A method of decoupling of radio frequency coils in magnetic resonance imaging : application to MRI with ultra short echo time concurrent excitation and acquisition

In this thesis, it was both experimentally and theoretically shown that decoupling of transmit and receive coils can be achieved by using a transmit array system such that individual currents induced from transmit coils will cancel each other resulting in a significantly reduced coupling. A novel method for decoupling of radio frequency (RF) coils was developed and implemented in a transmit array system with multiple transmit coil elements driven by RF current sources of different amplitude and phase. It was shown that this method for decoupling provides isolation over 70dB between transmit and receive coils. Decoupling procedure was described and its performance was analyzed in terms of obtained isolation.
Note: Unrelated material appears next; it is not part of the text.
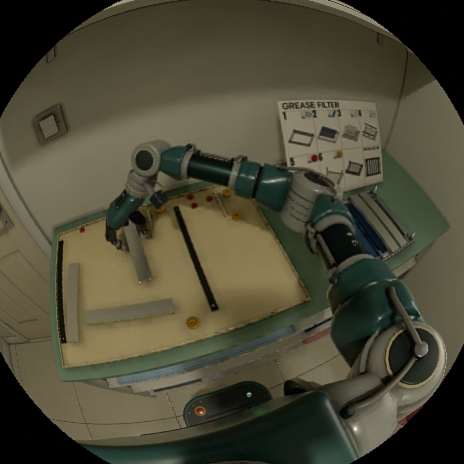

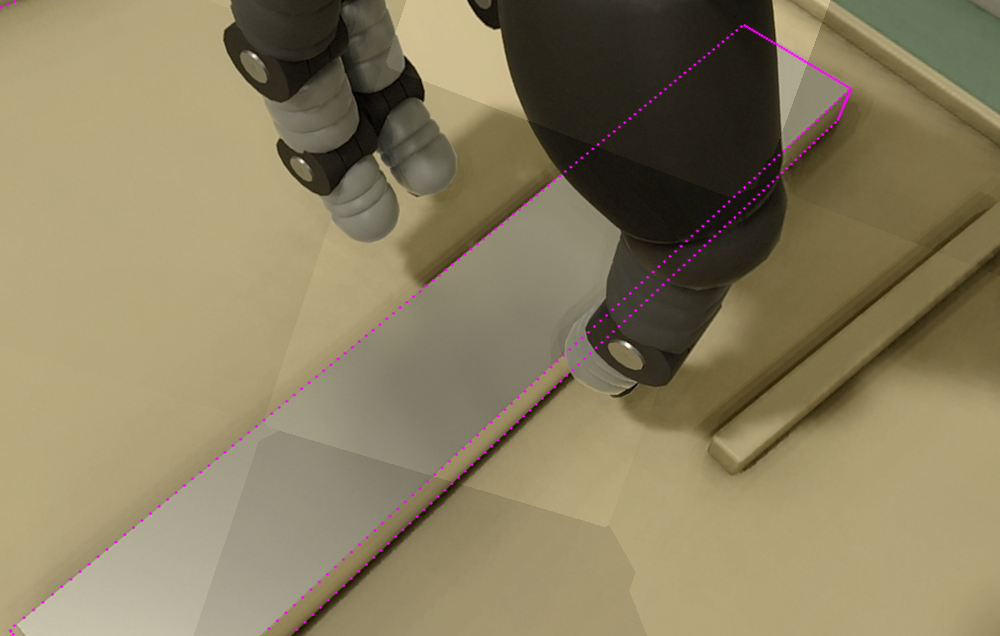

It was shown that MR signal can be detected during RF excitation with the achieved amount of decoupling. NMR spectroscopy and MRI with concurrent excitation and acquisition (CEA) was implemented. As an alternative to existing CEA methods, this method reduces dynamic range requirements so that CEA sequences can be applied in standard MRI scanners with minimal hardware modification. It was also demonstrated that this method can be used to implement ultra-short echo time (UTE) imaging with shorter acquisition delay. For CEA approach, acquired raw data was formulated as convolution of the free induction decay (FID) signal and the input B1 field. First proof of concept images were reconstructed from nonuniformly sampled k space data using both UTE and CEA sequences. UTE and CEA were shown to be feasible to implement using the same custom made decoupling setup in a clinical 3T MRI scanner. Significance of imaging of samples with ultra short T2* values was discussed.